Cette île possède un grand lagon où deux passes vers la mer ont été aménagées pour le trafic maritime. La plus grande se trouve du côté hollandais. Comme une route longe la côte, il a bien fallu construire un pont ouvrant. C’est amusant, ce pont est la copie conforme de ceux installés au Pays-Bas, couleur comprise.
A 9h30, Caramel s’engage dans la passe laissée libre par la levée du pont. La Marina que j’avais repérée est désespérément vide en cette fin mai. Les gros quais de béton ne sont pas particulièrement avenants et après une tournée d’inspection, nous choisissons finalement la Simpson Bay Marina, plus petite, vivante et proche des animations.
Plus on monte aux Antilles, plus les prix font de même. Nous sommes ici pour un ultime changement d’équipage, on ne va pas jouer les prolongations si la météo l’autorise.
Marc quitte Caramel, il ne peut malheureusement pas nous accompagner sur la transat et délègue son frère Alain pour le remplacer. Je ne connais pas Alain, mais il sera largement à la hauteur du remplacement.
Tout le monde est installé. Je fais l’habituel topo sécurité à Alain, les autres en profitent pour réviser la matière. Chacun a son harnais-gilet gonflable qu’il règle à sa taille. Alain est le dernier arrivé dans le groupe et arrive pour la première fois sur Caramel. L’équipage lui fait sa place et essaye de le détendre.
La partie hollandaise de l’île est proprette.

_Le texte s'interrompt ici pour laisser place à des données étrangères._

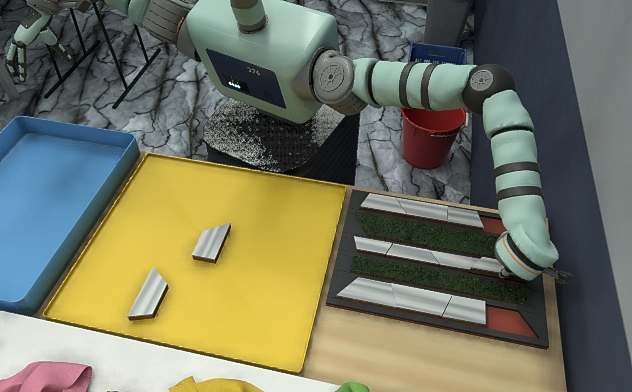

Dans la capitale, Philipsburg, la rue principale n’est qu’un immense comptoir de vente hors taxes. Habituellement, les ventes hors taxes sont un piège à touristes. Ici pas, on y fait de réelles bonnes affaires. Non seulement, il n’y a pas de taxes, mais les marges bénéficiaires sont raisonnables. Le Chef et le Doc en profitent pour acheter un appareil photo dernier cri, modestement, j’achète une Swatch, car mes deux montres sont HS !
La partie française est plus nature, mais moins proprette … C’est rigolo de s’arrêter sur le port à Marigot pour manger une crêpe bretonne avec du cidre non filtré.

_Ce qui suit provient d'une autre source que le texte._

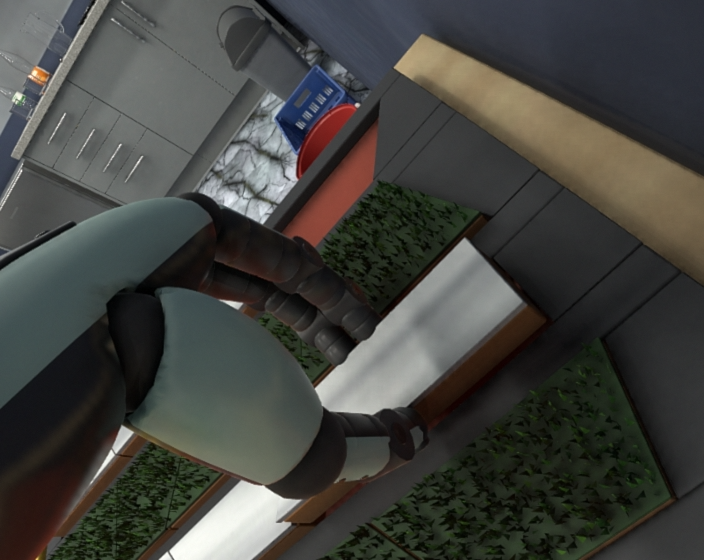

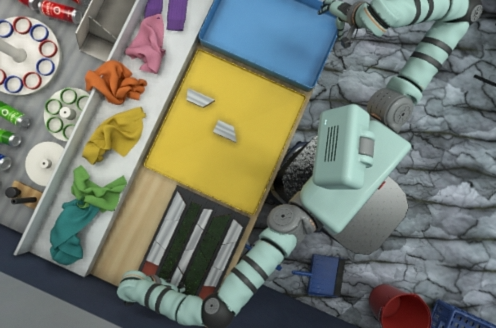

Tandis que l’équipage veille à regarnir la cambuse, je fais l’entretien du moteur et un tour général des équipements avant le grand départ. Nous avons décidé de mettre le cap directement sur les Açores. Les fichiers grib nous promettent du vent dans trois jours, il est temps de dégager de la zone. Dans quelques jours commence la saison officielle des cyclones.
On décide de partir à midi, histoire de dormir encore de tout son saoul et de charger les derniers mails, journaux et autres fichiers virtuels.

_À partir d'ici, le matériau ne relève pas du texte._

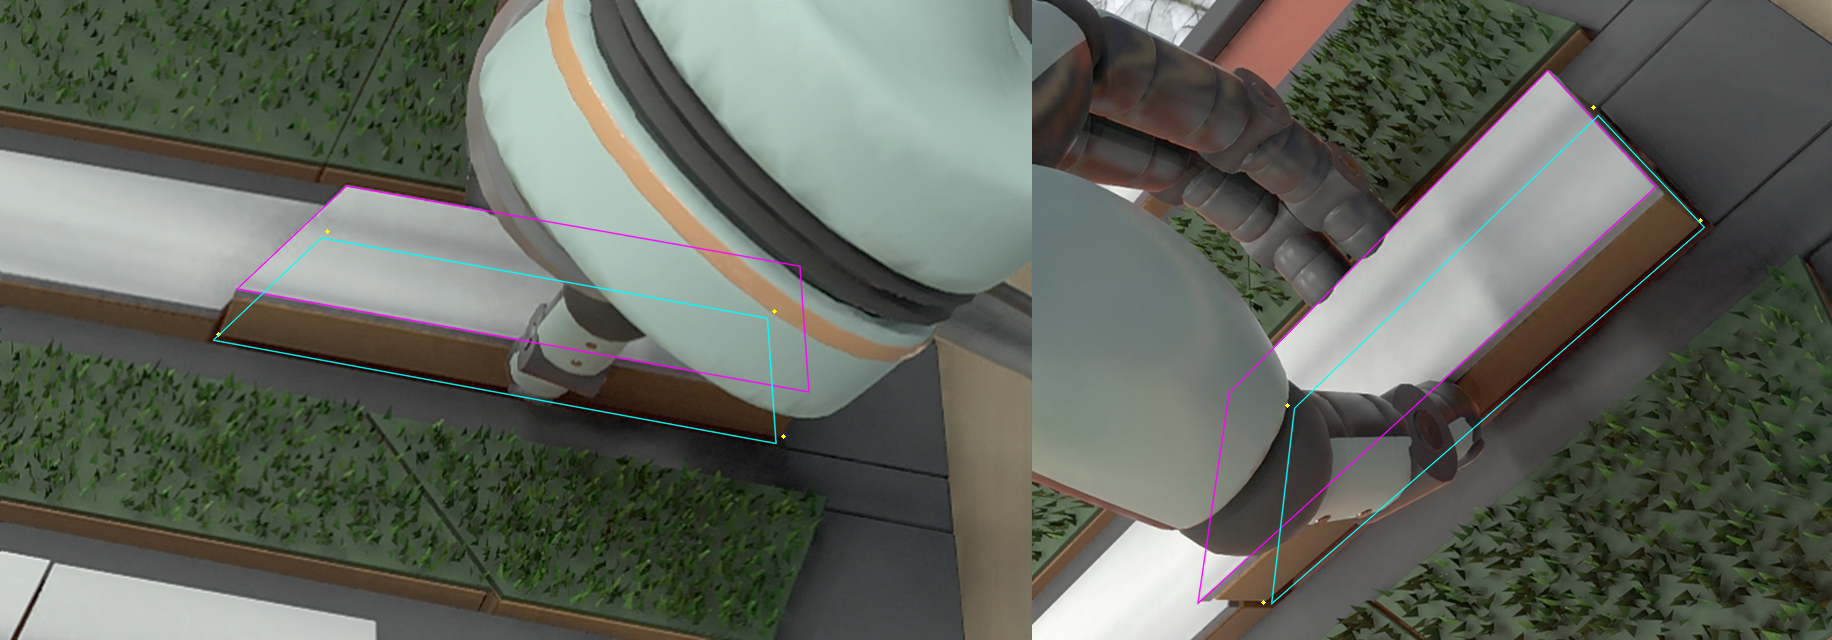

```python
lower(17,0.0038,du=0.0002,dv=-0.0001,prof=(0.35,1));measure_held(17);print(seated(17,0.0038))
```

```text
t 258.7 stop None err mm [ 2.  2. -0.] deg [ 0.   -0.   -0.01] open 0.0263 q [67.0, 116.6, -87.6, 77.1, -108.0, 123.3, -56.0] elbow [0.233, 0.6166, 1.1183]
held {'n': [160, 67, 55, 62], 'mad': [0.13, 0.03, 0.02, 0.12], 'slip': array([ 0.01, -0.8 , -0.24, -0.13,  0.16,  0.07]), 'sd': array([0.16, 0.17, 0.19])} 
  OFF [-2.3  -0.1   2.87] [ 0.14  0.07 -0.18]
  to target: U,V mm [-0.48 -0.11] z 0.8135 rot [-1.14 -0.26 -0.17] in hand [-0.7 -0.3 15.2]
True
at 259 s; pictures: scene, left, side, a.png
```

Alain a déniché une boulangerie française près du port qui nous a cuit deux fois de grandes miches de pain. Elles se conserveront parfaitement pendant une semaine.
11 heures du mat’ – ouverture du pont
Caramel passe à fond – puis pimpon – pimpon
… ambulance. Les feux passent au rouge, le pont se referme laissant tous les autres bateaux dans le lagon… Lucky Caramel.
La routine s’installe. Tout est confortable, la mer est plate, pas de vent, nous sommes au moteur. Parfait pour terminer d’amariner l’équipage.
Vous connaissez ma passion pour la pêche. J’ai du matériel … à disposition des équipiers. Le Chef entre deux sessions gastronomiques se pique au jeu et tente sa chance pour la première fois. Il n’a jamais pêché à la traîne sur l’Océan.
Aux innocents les lignes pleines, après 30 minutes, le moulinet bâbord se vide dans un grand bruit de crécelle. Branle-bas ! On serre le frein, on relève la ligne tribord, on sort l’épuisette, la gaffe à crocher, le grand bac à feuilles. C’est une belle pièce qui tire fort.
Le Chef mouline tandis que je l’aide en tirant sur le nylon. Un long poisson argenté apparaît sur l’arrière. Il est amené le long de la coque puis croché et ramené à bord. Le Chef ne se tient plus, il le tient à bout de bras par la ligne. La gueule est garnie de solides dents acérées.
Pour présenter son meilleur profil pour la photo, le Chef enjambe la poiscaille qui se débat et en profite pour lui trancher le lard de la cuisse ! Il y a du sang partout et ce n’est pas celui de la bestiole. On largue une rasade de rhum dans la gueule du poisson pour l’achever et on propose à Jean-Claude d’en faire de même pour stériliser sa plaie. Il refuse !
Le Doc (c’est ici qu’il prendra son surnom) est chimiste, mais a œuvré une bonne partie de sa vie professionnelle dans le domaine médical. Sa gentillesse le porte naturellement à soigner les autres. Il prend les choses en main. On étend le Chef dans le cockpit et il est délicatement soigné par des mains expertes.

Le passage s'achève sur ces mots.